FlexSched: Efficient scheduling techniques for concurrent kernel execution on GPUs

Abstract

Nowadays, GPU clusters are available in almost every data processing center. Their GPUs are typically shared by different applications that might have different processing needs and/or different levels of priority. In this scenario, concurrent kernel execution can leverage the use of devices by co-executing kernels having a different or complementary resource utilization profile. A paramount issue in concurrent kernel execution on GPU is to obtain a suitable distribution of streaming multiproccessor (SM) resources among co-executing kernels to fulfill different scheduling aims. In this work, we present a software scheduler, named FlexSched, that employs a runtime mechanism with low overhead to perform intra-SM cooperative thread arrays (a.k.a. thread block) allocation of co-executing kernels.
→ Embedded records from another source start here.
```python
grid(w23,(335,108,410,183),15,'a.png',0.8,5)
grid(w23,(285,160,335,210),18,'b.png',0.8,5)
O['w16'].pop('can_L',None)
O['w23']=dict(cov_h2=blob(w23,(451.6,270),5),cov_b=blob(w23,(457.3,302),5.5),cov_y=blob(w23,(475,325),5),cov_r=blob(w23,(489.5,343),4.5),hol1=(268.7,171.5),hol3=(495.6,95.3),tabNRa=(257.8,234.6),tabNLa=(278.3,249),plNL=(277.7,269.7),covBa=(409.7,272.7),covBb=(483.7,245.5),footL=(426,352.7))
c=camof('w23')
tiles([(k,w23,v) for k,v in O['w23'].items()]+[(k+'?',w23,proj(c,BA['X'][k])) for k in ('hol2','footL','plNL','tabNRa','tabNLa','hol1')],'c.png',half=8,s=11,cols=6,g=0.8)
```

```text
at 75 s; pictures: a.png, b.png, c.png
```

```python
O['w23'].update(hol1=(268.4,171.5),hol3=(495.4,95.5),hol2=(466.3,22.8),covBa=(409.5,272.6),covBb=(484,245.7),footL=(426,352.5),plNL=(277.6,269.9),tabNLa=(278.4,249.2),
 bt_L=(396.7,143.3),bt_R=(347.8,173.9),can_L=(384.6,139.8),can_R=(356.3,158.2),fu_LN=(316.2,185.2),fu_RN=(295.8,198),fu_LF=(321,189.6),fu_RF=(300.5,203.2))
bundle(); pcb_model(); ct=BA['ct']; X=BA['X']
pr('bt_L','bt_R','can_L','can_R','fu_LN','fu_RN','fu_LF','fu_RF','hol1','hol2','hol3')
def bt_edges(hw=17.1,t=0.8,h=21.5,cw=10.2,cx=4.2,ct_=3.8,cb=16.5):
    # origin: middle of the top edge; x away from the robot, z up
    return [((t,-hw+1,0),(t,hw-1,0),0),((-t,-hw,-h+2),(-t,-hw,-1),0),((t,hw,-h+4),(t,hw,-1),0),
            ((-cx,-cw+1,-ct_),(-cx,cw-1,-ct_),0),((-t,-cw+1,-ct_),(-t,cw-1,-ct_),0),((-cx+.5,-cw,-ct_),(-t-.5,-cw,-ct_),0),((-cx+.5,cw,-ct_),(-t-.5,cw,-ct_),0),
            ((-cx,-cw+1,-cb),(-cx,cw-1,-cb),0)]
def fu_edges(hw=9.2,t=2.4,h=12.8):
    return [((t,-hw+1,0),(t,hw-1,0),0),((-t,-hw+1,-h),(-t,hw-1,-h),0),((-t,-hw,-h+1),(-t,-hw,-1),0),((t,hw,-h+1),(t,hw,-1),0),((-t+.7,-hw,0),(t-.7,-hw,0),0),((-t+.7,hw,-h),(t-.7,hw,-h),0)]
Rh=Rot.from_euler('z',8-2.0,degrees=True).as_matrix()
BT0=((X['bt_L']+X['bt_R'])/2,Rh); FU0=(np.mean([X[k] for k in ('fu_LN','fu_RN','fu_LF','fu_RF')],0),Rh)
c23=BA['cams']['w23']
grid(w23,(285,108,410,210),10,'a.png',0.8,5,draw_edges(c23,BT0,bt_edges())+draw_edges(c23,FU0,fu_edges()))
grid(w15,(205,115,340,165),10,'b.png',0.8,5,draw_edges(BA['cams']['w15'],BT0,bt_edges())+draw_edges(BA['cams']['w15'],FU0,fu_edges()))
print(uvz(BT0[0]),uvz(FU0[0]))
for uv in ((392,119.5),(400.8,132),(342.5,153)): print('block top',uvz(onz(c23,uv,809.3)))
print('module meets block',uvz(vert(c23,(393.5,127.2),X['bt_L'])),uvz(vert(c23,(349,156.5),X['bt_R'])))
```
It also implements a productive online profiling mechanism that allows dynamically changing kernels resource assignation attending to the instant performance achieved for co-running kernels. An important characteristic of our approach is that off-line kernel analysis to establish the best resource assignment of co-located kernels is not required. Thus, it can run in any system where new applications must be immediately scheduled. Using a set of nine applications (13 kernels), we show our approach improves the co-execution performance of recent slicing methods. Moreover, our approach obtains a co-execution speedup of 1.40× while slicing method just achieves 1.29× . In addition, we test FlexSched in a real scheduling scenario where new applications are launched as soon as GPU resources become available. In this scenario, FlexSched reduces the average overall execution time by a factor of 1.25× with respect to the time obtained when proprietary hardware (HyperQ) is employed. Finally, FlexSched is also used to implement scheduling policies that guarantee maximum turnaround time for latency sensitive applications while achieving high resource use through kernel co-execution.